Callostracon amabile is a species of sea snail, a marine gastropod mollusc in the family Acteonidae.

==Description==
The small, ovate shell is white. The whorls are flattened, the spire is subscalar, the apex is very blunt, the smallish aperture is pear-shaped and there is a very slight tooth on the columella.

Sculpture: Longitudinals: there are very faint hair-like lines of growth. Spirals: there are on the body whorl about 20, on the penultimate whorl about 8 rather strong and equal furrows stippled with roundish oval pits. They become more crowded and weaker toward the middle of the base. Just below the suture the
first furrow is minutely and slightly beaded, and it with the next one or two is strong and these are crowded. The flat surface which parts them is somewhat broader than the furrows.

The color of the shell is translucent and subglossy white.

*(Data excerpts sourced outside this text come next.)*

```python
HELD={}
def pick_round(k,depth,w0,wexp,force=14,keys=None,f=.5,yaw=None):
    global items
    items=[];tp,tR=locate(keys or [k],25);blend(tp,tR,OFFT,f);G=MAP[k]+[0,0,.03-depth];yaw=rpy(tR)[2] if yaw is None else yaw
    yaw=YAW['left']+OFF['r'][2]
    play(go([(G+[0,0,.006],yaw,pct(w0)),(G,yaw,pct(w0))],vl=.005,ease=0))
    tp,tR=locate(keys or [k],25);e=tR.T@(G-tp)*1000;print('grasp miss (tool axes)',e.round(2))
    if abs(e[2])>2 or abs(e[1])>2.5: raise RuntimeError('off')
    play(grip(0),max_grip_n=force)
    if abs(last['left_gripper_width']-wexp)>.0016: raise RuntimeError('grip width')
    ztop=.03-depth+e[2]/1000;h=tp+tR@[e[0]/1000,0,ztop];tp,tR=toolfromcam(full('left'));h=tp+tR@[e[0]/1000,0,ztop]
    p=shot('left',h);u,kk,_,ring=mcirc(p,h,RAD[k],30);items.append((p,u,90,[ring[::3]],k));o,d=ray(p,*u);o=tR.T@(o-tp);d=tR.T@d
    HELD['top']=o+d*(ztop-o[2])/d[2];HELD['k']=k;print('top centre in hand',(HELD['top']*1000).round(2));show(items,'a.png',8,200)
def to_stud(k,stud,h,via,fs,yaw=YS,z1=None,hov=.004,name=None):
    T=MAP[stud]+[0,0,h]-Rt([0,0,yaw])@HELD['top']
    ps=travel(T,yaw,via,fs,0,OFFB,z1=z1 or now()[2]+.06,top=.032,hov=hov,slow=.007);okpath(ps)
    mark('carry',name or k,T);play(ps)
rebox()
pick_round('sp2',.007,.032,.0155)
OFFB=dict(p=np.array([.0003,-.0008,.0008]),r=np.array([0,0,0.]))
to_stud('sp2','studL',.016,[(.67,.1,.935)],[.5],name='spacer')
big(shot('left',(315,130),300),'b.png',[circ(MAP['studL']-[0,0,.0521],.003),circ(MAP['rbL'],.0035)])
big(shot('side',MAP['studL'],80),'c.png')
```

The spire is conical, high and scarcely scalar. The apex is blunt and truncated. The extreme tip is a very little inverted. The shell contains five whorls, very slightly shouldered just below the suture. Round the top there is a very feeble constriction. Below this the whorl is conical, and in profile flat on the sides. The body whorl is a very little tumid with a produced base. The suture is very little oblique, strongish and well marked, but not channelled. The aperture is pear-shaped, pointed above, a little oblique in direction, patulous or very slightly guttered in front of the columellar point. The outer lip is straight and parallel to the axis, and a little contracted above, arched and patulous in front. The inner lip is slightly convex on the body, on which there is a thin but distinct glaze with a defined edge. There is a slight angulation at the junction of the body and the columella, near the top of which is a very faint tooth amounting to no more than a slight swelling. The columella itself is very slightly oblique, and is straight, narrow with a sharp edge behind which is a very slight and shallow furrow.

==Distribution==
This marine species occurs off Morocco, Portugal and Spain.